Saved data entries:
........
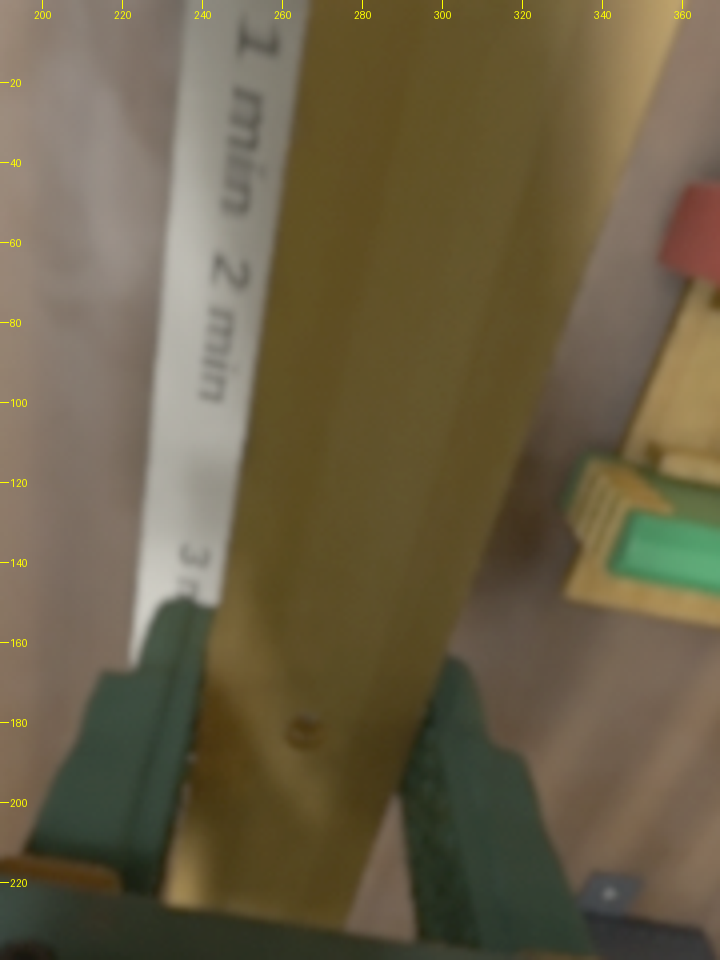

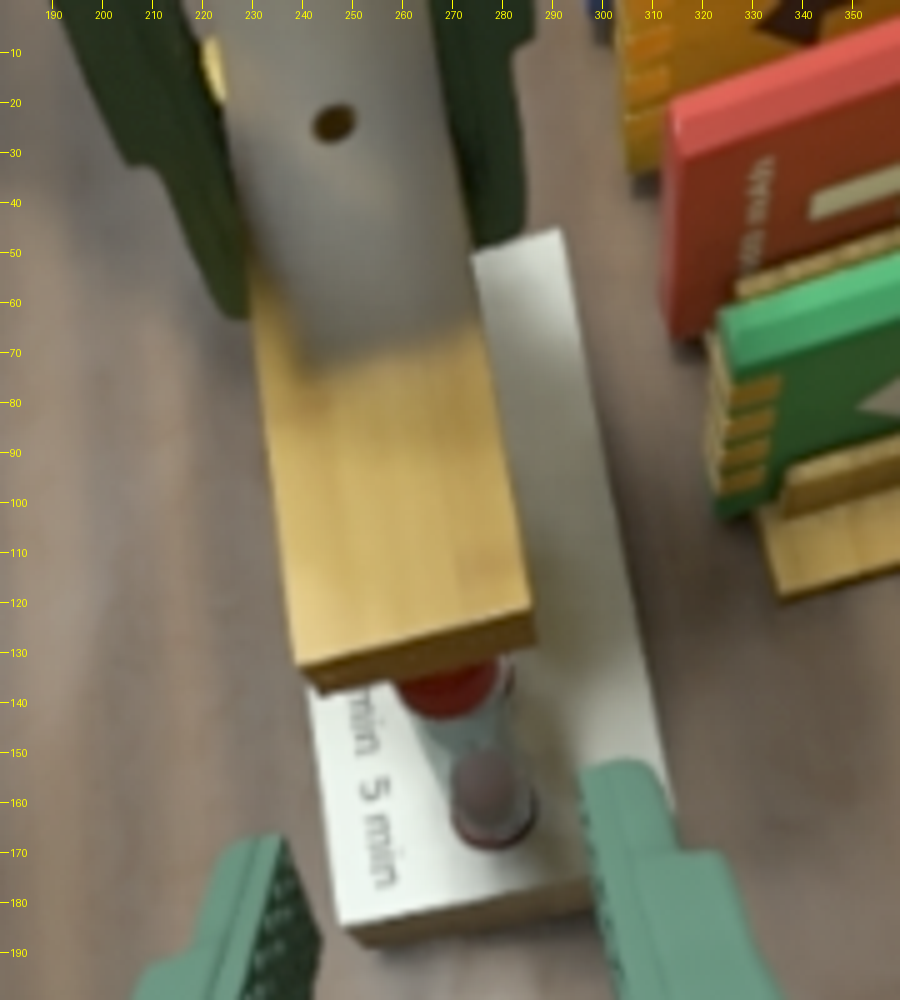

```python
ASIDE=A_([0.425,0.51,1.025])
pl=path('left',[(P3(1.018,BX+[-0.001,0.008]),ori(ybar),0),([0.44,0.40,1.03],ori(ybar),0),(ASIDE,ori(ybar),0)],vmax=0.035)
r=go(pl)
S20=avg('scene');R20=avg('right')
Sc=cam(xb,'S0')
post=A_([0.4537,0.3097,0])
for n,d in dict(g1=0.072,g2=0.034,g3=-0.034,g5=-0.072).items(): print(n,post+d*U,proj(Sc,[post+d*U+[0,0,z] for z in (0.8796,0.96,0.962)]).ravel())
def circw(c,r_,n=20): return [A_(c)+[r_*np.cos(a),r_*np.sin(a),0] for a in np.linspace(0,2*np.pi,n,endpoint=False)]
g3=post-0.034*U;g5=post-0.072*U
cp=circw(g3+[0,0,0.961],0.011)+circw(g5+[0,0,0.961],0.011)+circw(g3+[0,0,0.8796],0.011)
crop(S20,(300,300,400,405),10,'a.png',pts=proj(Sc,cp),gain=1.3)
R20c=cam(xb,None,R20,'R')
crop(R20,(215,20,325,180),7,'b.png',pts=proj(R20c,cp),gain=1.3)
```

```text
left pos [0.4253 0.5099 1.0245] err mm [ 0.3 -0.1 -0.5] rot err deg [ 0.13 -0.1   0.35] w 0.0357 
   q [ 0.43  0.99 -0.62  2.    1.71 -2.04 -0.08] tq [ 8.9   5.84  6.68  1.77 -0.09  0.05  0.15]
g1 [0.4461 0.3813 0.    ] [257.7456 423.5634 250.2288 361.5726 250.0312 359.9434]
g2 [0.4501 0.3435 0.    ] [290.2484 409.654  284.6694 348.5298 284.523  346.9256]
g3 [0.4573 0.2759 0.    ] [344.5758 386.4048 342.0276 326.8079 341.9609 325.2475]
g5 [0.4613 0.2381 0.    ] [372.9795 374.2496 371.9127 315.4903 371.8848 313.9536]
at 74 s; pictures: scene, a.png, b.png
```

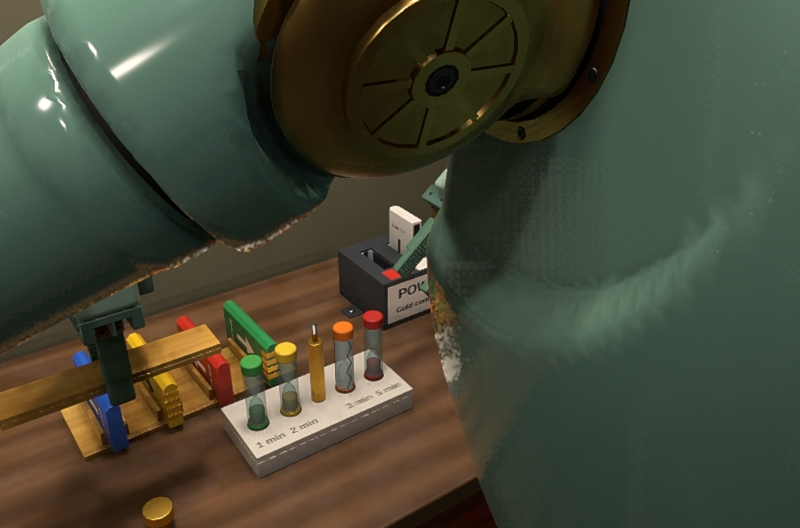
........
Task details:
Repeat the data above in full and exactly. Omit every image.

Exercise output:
```python
ASIDE=A_([0.425,0.51,1.025])
pl=path('left',[(P3(1.018,BX+[-0.001,0.008]),ori(ybar),0),([0.44,0.40,1.03],ori(ybar),0),(ASIDE,ori(ybar),0)],vmax=0.035)
r=go(pl)
S20=avg('scene');R20=avg('right')
Sc=cam(xb,'S0')
post=A_([0.4537,0.3097,0])
for n,d in dict(g1=0.072,g2=0.034,g3=-0.034,g5=-0.072).items(): print(n,post+d*U,proj(Sc,[post+d*U+[0,0,z] for z in (0.8796,0.96,0.962)]).ravel())
def circw(c,r_,n=20): return [A_(c)+[r_*np.cos(a),r_*np.sin(a),0] for a in np.linspace(0,2*np.pi,n,endpoint=False)]
g3=post-0.034*U;g5=post-0.072*U
cp=circw(g3+[0,0,0.961],0.011)+circw(g5+[0,0,0.961],0.011)+circw(g3+[0,0,0.8796],0.011)
crop(S20,(300,300,400,405),10,'a.png',pts=proj(Sc,cp),gain=1.3)
R20c=cam(xb,None,R20,'R')
crop(R20,(215,20,325,180),7,'b.png',pts=proj(R20c,cp),gain=1.3)
```

```text
left pos [0.4253 0.5099 1.0245] err mm [ 0.3 -0.1 -0.5] rot err deg [ 0.13 -0.1   0.35] w 0.0357 
   q [ 0.43  0.99 -0.62  2.    1.71 -2.04 -0.08] tq [ 8.9   5.84  6.68  1.77 -0.09  0.05  0.15]
g1 [0.4461 0.3813 0.    ] [257.7456 423.5634 250.2288 361.5726 250.0312 359.9434]
g2 [0.4501 0.3435 0.    ] [290.2484 409.654  284.6694 348.5298 284.523  346.9256]
g3 [0.4573 0.2759 0.    ] [344.5758 386.4048 342.0276 326.8079 341.9609 325.2475]
g5 [0.4613 0.2381 0.    ] [372.9795 374.2496 371.9127 315.4903 371.8848 313.9536]
at 74 s; pictures: scene, a.png, b.png
```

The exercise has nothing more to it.